O socialista sugere a adoção de imposto sobre grandes fortunas, o fim dos super salários e a taxação de lucros e dividendos, por exemplo, como forma de garantir o espaço fiscal para os repasses sociais.
Em meio à discussão do assunto na Câmara, o deputado André Figueiredo (PDT) ressalta que a saída para resolver o impasse é constitucionalizando programas sociais. O pedetista é relator da PEC 383 que trata do sistema único de assistência social.
"Na PEC 383 nós vamos colocar um dispositivo que torna o programa de transferência de renda um programa de estado e não de governo. Vai entrar na Constituição", promete o parlamentar.
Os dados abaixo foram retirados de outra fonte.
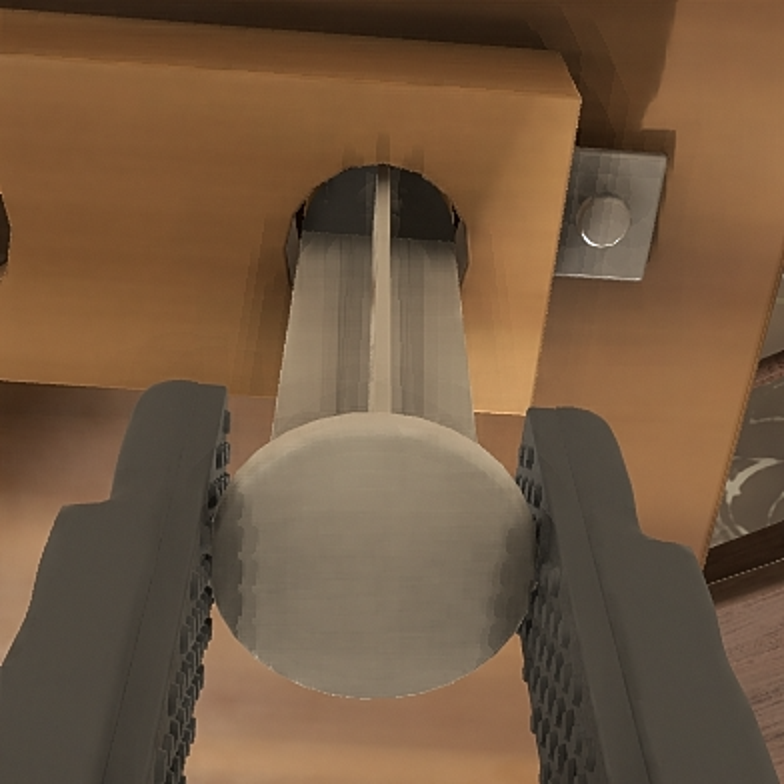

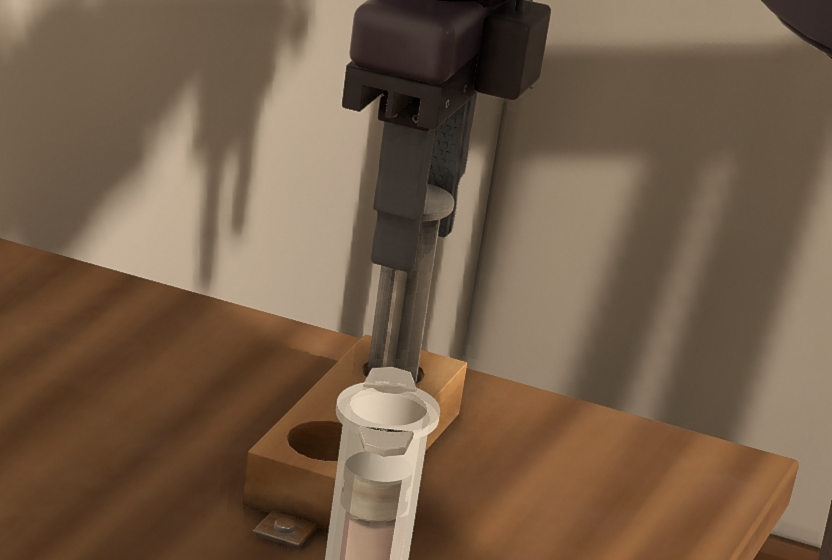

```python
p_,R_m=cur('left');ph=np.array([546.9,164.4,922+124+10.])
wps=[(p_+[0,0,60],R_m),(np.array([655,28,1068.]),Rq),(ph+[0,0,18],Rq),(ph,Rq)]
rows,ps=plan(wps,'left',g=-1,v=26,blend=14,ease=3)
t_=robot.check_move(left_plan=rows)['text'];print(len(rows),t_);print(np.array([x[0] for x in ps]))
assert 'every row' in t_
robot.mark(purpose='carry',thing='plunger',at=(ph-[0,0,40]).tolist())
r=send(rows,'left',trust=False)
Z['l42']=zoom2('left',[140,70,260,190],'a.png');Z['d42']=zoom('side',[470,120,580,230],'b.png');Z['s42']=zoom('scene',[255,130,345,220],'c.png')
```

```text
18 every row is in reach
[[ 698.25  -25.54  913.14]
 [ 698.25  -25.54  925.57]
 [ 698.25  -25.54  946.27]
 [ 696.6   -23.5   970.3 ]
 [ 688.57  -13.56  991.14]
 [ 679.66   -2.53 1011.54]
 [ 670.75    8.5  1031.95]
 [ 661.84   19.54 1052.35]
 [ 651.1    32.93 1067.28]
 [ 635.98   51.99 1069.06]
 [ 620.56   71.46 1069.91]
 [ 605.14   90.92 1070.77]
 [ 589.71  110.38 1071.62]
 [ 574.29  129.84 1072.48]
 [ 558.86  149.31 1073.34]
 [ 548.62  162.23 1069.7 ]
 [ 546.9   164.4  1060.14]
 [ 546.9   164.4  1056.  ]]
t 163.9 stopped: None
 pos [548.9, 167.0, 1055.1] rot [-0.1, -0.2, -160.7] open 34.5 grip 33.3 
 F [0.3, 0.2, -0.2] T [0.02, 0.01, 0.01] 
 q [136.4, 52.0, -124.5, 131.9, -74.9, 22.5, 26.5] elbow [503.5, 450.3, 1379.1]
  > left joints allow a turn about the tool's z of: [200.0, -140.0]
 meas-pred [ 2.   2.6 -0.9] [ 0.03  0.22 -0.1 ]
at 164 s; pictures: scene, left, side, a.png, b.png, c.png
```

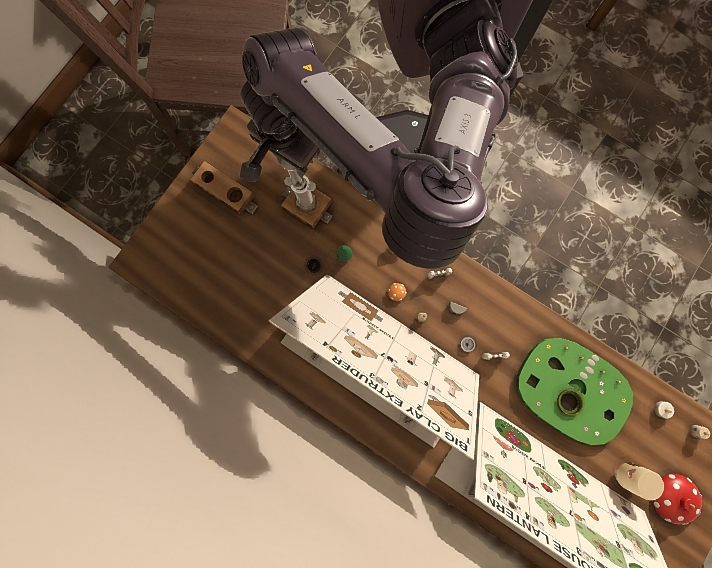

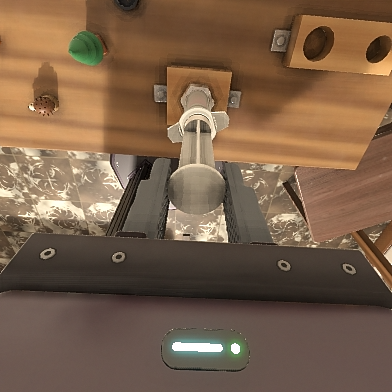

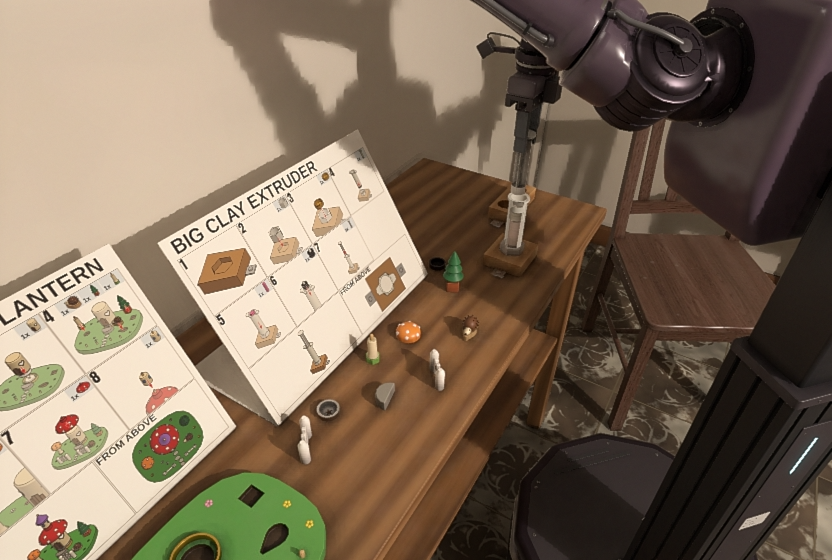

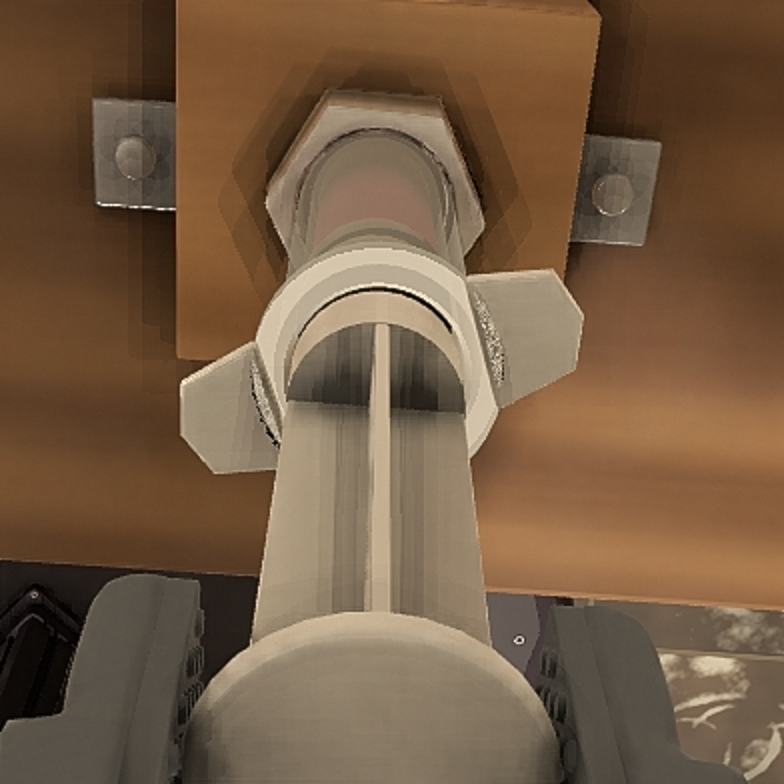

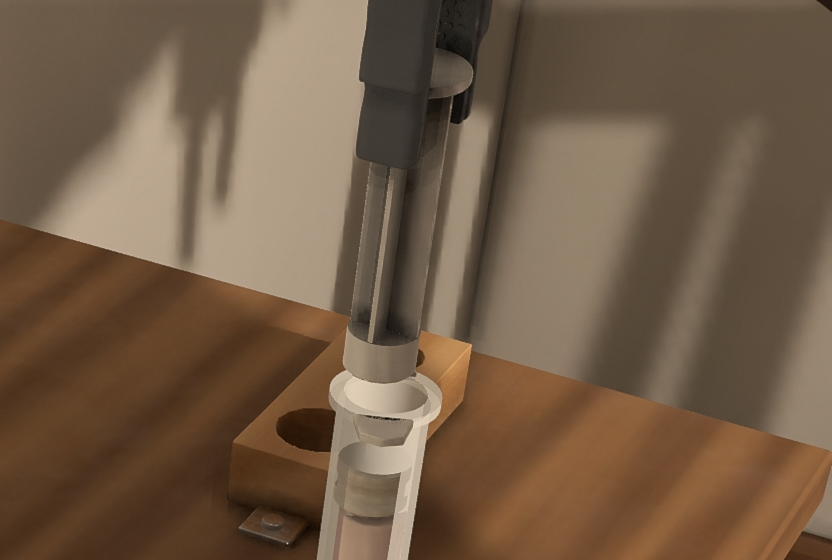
Relator do PLN 26/2021 que abre reserva de R$ 9,3 bilhões para o pagamento do Auxílio Brasil ainda neste ano, o deputado federal Danilo Forte (PSDB) critica o uso da PEC dos Precatórios como forma de financiamento do novo programa social.
"A PEC dos Precatórios acho que não se sustenta. Precatório não é despesa orçamentária. Precatório é uma dívida constituída a partir de um processo em trânsito e julgado no qual o governo tem obrigação de pagar", afirma o tucano.
Uma saída para abrir reservas, segundo Danilo, é encontrar no próprio orçamento possibilidades concretas. "Nós temos 1 trilhão e 700 bilhões de orçamento. Achar R$ 40 bilhões para pagar o programa não é difícil. Vários itens do orçamento não são executados", pontuou.
O relator afirmou ainda que "a tendência do mundo hoje é ter um programa de distribuição de renda mínima", e que o Brasil precisa seguir essa tendência de proteção aos mais vulneráveis.
Apoio
O deputado cearense Heitor Freire (PSL) defende a instalação do mecanismo social como forma de auxiliar os menos necessitados e de ajudar na retomada da economia interna.
"O novo Auxílio Brasil veio integrar saúde, educação, emprego e renda em um só programa. O Brasil está passando por um momento delicado e agora é a hora de priorizar a nossa gente. Precisamos usar os recursos da União para reconstruir a nossa economia, estimulando as pessoas a buscar pela independência financeira e não ficar dependente do governo para sempre", esclarece.
A reportagem também entrou em contato com os deputados Capitão Wagner (Pros) e Dr. Jaziel, mas não houve resposta até esta publicação.